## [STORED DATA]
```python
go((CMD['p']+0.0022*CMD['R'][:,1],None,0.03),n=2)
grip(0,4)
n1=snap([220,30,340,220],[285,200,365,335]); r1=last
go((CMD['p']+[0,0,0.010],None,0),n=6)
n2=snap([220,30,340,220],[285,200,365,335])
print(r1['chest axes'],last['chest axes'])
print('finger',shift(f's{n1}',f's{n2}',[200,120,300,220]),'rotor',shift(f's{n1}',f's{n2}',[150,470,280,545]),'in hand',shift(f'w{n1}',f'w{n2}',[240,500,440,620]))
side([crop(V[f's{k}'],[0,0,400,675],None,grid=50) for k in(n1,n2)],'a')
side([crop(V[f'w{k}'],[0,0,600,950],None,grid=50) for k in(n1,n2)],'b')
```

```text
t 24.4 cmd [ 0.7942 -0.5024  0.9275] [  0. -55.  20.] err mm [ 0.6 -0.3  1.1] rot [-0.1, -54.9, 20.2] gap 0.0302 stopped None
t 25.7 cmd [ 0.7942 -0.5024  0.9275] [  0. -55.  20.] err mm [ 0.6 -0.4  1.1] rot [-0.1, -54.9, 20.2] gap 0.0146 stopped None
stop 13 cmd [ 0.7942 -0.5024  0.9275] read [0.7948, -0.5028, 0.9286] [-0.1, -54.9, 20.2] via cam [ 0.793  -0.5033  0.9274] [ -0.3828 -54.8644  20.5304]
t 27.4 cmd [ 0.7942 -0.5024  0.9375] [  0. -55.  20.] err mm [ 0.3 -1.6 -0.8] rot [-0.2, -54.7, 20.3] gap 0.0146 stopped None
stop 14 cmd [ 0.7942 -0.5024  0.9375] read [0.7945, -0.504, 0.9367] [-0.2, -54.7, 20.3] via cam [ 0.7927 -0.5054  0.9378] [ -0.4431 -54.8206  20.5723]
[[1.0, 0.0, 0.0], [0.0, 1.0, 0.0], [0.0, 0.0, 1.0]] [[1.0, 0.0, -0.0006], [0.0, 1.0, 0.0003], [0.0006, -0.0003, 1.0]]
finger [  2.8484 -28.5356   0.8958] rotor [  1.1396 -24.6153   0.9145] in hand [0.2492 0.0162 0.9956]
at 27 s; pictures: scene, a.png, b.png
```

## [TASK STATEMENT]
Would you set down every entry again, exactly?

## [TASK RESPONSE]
```python
go((CMD['p']+0.0022*CMD['R'][:,1],None,0.03),n=2)
grip(0,4)
n1=snap([220,30,340,220],[285,200,365,335]); r1=last
go((CMD['p']+[0,0,0.010],None,0),n=6)
n2=snap([220,30,340,220],[285,200,365,335])
print(r1['chest axes'],last['chest axes'])
print('finger',shift(f's{n1}',f's{n2}',[200,120,300,220]),'rotor',shift(f's{n1}',f's{n2}',[150,470,280,545]),'in hand',shift(f'w{n1}',f'w{n2}',[240,500,440,620]))
side([crop(V[f's{k}'],[0,0,400,675],None,grid=50) for k in(n1,n2)],'a')
side([crop(V[f'w{k}'],[0,0,600,950],None,grid=50) for k in(n1,n2)],'b')
```

```text
t 24.4 cmd [ 0.7942 -0.5024  0.9275] [  0. -55.  20.] err mm [ 0.6 -0.3  1.1] rot [-0.1, -54.9, 20.2] gap 0.0302 stopped None
t 25.7 cmd [ 0.7942 -0.5024  0.9275] [  0. -55.  20.] err mm [ 0.6 -0.4  1.1] rot [-0.1, -54.9, 20.2] gap 0.0146 stopped None
stop 13 cmd [ 0.7942 -0.5024  0.9275] read [0.7948, -0.5028, 0.9286] [-0.1, -54.9, 20.2] via cam [ 0.793  -0.5033  0.9274] [ -0.3828 -54.8644  20.5304]
t 27.4 cmd [ 0.7942 -0.5024  0.9375] [  0. -55.  20.] err mm [ 0.3 -1.6 -0.8] rot [-0.2, -54.7, 20.3] gap 0.0146 stopped None
stop 14 cmd [ 0.7942 -0.5024  0.9375] read [0.7945, -0.504, 0.9367] [-0.2, -54.7, 20.3] via cam [ 0.7927 -0.5054  0.9378] [ -0.4431 -54.8206  20.5723]
[[1.0, 0.0, 0.0], [0.0, 1.0, 0.0], [0.0, 0.0, 1.0]] [[1.0, 0.0, -0.0006], [0.0, 1.0, 0.0003], [0.0006, -0.0003, 1.0]]
finger [  2.8484 -28.5356   0.8958] rotor [  1.1396 -24.6153   0.9145] in hand [0.2492 0.0162 0.9956]
at 27 s; pictures: scene, a.png, b.png
```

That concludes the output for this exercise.